'Knowing friends and enemies'
[TamilNet, Tuesday, 02 December 2008, 15:14 GMT]
“Exploiting the Mumbai carnage and the mood of indignation in India, the Colombo government is calling for the collaboration of India in labeling and isolating all Tamils as terrorists, just because they demand for their rights. Mr. P. Chidambaram, the new Home Minister of India, carrying Indian as well as Tamil identities needs to be additionally alert in what has to be done”, read Tuesday’s editorial of Janasakti, the official newspaper of the Communist Party of India. Meanwhile, an Eezham Tamil foreign national and a political analyst, now living with the IDPs in Vanni, responded to TamilNet with his remarks on current development, especially after 26 November, 2008.
Edited version of the remarks follow:
"Reciprocating the timely surge of Tamil Nadu support, the LTTE leader has unequivocally reasserted the natural friendship between Eezham Tamils and India.
"The Indian leadership has to grasp the timely gesture and do the needful to keep its south fortified against the current intrigues of geopolitics. The spineless policy of loosing the natural allies by yielding to habitual blackmailers will only jeopardize Indian security eternally.
"The picture emerging from the news and deductive analysis of the Mumbai carnage negates any background of Hindu – Muslim animosities inside India, but points to a conspiracy of international dimensions to put India under a particular situation.
"Even though it is premature to say who wanted the situation, obviously what is at the core is an international phenomenon simulated by the global structure of our times.
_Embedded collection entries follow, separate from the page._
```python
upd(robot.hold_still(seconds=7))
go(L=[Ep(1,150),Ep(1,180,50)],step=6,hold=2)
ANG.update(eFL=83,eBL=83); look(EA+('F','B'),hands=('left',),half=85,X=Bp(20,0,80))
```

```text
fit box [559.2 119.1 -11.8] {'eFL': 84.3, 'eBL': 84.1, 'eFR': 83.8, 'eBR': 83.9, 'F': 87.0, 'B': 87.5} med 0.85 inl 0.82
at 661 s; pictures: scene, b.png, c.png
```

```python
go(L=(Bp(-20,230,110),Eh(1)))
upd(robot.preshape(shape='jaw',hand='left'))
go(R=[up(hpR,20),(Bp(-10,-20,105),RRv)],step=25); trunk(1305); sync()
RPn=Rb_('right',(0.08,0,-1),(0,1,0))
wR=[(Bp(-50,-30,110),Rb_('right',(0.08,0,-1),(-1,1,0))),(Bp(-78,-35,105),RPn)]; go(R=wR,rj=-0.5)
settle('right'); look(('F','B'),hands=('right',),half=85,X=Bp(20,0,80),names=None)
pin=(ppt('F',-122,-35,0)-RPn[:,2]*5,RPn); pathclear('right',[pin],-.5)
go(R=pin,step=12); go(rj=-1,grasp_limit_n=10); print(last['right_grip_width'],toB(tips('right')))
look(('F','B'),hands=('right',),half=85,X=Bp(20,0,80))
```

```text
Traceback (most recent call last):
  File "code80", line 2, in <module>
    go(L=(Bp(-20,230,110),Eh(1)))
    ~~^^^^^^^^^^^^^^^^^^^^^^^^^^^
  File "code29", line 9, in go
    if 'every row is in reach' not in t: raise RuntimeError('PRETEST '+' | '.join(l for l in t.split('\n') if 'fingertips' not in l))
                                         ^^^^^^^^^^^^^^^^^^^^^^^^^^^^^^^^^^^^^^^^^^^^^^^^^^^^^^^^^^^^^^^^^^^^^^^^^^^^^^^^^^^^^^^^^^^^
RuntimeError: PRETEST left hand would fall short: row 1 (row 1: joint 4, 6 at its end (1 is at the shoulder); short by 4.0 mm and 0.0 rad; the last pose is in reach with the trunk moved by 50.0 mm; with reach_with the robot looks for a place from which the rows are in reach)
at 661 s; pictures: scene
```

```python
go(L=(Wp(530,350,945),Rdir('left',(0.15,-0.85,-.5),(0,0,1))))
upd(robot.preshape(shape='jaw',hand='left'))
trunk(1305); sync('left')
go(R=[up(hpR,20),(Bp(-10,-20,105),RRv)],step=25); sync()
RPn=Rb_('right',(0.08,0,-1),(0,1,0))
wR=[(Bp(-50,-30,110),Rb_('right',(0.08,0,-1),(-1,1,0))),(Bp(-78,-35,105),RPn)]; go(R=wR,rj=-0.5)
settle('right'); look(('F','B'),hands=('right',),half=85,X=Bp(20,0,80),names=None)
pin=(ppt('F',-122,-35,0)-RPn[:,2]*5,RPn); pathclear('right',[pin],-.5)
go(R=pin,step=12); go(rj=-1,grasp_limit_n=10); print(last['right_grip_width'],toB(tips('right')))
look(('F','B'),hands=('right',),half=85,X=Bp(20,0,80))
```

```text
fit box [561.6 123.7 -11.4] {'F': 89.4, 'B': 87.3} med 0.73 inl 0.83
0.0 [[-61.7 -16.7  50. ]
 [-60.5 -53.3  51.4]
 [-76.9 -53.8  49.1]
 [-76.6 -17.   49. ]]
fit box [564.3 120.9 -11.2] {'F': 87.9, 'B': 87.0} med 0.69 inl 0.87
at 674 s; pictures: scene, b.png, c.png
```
"The world Establishment has conditioned the masses by the use of terms ‘terrorism’ and ‘war on terrorism’, but academically we are yet to be introduced with satisfactory terms to describe the phenomenon. However, no one disagrees that it is a coin having two sides.
"All indications at the moment, including what Mr. Obama foresees, make us anticipate that Afghanistan, the land of the geographical hub Pamir Knot, is also going to be the hub of tension resulting from a ‘world at war’ trial.
"It may not be possible for India to escape the vortex unless it adopts a regional and global policy of its own, rather than being carried away, and asserts to its rightful leadership as a country of one sixth of humanity.
"A vigorous domestic policy of strengthening democracy meaningful to the people of India and an international outlook sympathetic to the oppressed will go a long way to India in this respect.
"The international phenomenon of security is an altogether different issue and shouldn’t be mixed up with the national question in the south of India.
"A scrutiny of the history of security perils faced by India would show that the Eezham Tamil national question and the militant struggle of Tamils in the island of Sri Lanka, was never an international conspiracy against India. For that matter the struggle was not an international challenge to any other country either, for India or the International Community to brand it as international terrorism.
"On the contrary, it is the Eezham Tamils who are the victims of terror committed on them internationally.
"It is not the Eezham Tamils or the LTTE militants who have ever dragged India into any international complications. But the policy of the Sri Lankan state right from its inception was aiming to discredit India internationally. The story goes back to the times of the Bandung Conference of 1950s.
"Sri Lanka in the last six decades played every possible international card against India: America, Britain, China, Pakistan, Israel, South Africa and now there are a host of others.
"The Sri Lankan paranoia about India is historical and there is no cure for it whatever measures of appeasement India may undertake.
"It will be there as long as Tamils live in this island, and even if all of them are killed also it will continue."
In the past, through a historical process, a remedy was evolved to resolve the problem and that was a Tamil Kingdom to exist as a buffer between the sub-continent and the Sinhalese sovereignty. The buffer has been disturbed in the colonial times.
The historical remedy of having an Eezham Tamil nation as a buffer needs to be seriously considered by India, the Sinhalese and the International Community to avert a dangerous security situation in the south and to the benefit of everyone.